E’ da notare peraltro – ha aggiunto la ricercatrice – che l’80% delle piante coltivate in Italia sono affette da patologie che determinano la crescita di un frutto diverso dal normale e che per questo viene erroneamente classificato come ulteriore varietà. Non tenendo conto che si tratta, in realtà, di differenze determinate da virosi. Tali malattie comunque – ha precisato Baldoni – non compromettono la produzione di olii di eccellenza.
Il vero problema dell’olivicoltura italiana – ha voluto precisare la ricercatrice – è che non esiste a livello nazionale un progetto unico di classificazione genetico delle piante. Solo da qualche tempo con il progetto Olviva si sono raggruppate 12 Regioni che utilizzano gli stessi metodi di identificazione e gli stessi marcatori molecolari.
Le sfide del futuro – ha concluso la professoressa del Cnr – sono il recupero delle varietà minori, la valorizzazione degli olii varietali e la tracciabilità del prodotto. Proprio in merito alla tracciabilità si è dato atto che dall’olio è difficile individuare il Dna della pianta.

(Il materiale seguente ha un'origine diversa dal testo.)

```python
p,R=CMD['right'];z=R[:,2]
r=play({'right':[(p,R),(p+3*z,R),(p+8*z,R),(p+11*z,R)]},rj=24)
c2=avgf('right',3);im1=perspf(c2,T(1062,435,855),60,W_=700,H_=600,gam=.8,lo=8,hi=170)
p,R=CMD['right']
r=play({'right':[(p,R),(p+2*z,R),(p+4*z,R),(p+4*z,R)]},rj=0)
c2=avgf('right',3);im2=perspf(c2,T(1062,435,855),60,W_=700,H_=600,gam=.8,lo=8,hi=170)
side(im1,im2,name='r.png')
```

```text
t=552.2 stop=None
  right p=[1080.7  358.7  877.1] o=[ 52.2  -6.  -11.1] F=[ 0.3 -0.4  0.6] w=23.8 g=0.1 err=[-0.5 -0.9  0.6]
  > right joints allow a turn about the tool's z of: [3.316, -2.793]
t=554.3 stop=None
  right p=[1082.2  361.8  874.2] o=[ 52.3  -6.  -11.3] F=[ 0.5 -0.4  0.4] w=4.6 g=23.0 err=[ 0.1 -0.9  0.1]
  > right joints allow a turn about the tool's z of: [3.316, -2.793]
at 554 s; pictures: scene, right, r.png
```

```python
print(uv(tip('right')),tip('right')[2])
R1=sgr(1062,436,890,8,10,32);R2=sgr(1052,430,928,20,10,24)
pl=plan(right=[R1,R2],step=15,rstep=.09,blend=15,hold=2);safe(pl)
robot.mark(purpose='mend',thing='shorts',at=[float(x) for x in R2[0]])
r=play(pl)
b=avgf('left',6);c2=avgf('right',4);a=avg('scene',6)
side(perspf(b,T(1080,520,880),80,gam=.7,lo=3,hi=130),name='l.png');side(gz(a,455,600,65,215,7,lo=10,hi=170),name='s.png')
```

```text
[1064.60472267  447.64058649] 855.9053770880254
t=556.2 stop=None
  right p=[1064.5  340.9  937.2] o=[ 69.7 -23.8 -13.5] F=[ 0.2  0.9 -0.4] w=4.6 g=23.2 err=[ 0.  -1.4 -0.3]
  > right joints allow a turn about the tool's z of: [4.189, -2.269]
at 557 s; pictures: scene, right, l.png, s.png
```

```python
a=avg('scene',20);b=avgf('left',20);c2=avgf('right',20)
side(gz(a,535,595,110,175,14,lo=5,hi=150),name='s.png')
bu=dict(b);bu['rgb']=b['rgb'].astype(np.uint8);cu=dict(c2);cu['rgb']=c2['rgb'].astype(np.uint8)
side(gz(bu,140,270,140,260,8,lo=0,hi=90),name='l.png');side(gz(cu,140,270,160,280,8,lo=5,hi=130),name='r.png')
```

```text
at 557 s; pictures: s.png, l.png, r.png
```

Pertanto l’operazione di ricostruzione della provenienza del prodotto è complicata. Per contro i marcatori molecolari noti ora ci sono e sono pienamente utilizzabili per sventare le frodi (come la vendite di miscele contenenti olii di nocciolo, mais, girasole e soia) ovvero riconoscere l’identità del prodotto nostrano.
Anche per Diego Soracco, curatore della Guida, il problema dell’olivicoltura è che, nonostante produciamo ottimo olii, questi non riescono a conquistare il mercato a causa della massiccia concorrenza del prodotto di altri Paesi che fanno leva su colture intesive e il costo del lavoro minore. L’olio in vendita al supermercato – ha affermato Soracco -, ad un prezzo di circa 2 euro al litro, crea confusione. La stessa dicitura “extra vergine” non garantisce appieno la qualità del prodotto. Il nuovo concetto da diffondere è quello dell’olio di origine, ovvero del prodotto legato al territorio sinonimo ed espressione di una comunità ben identificata. E’ anche questa la finalità del Manifesto, la difesa del piccolo produttore come tutela della comunità.
E questa l’opinione anche di Roberto Burdese, presidente Slow Food Italia, che, chiudendo l’incontro, ha lanciato un appello per tutti coloro che vorranno sostenere i contenuti del documento. Il Manifesto sarà portato in 300 piazze italiane il 18 giugno. L’iniziativa non sarà semplicemente una raccolta di firme – ha affermato Burdese – ma un atto di coinvolgimento e impegno rivolto a tutti i cittadini a sostegno dell’agricoltura locale, della biodiversità e dell’artigianato di comunità.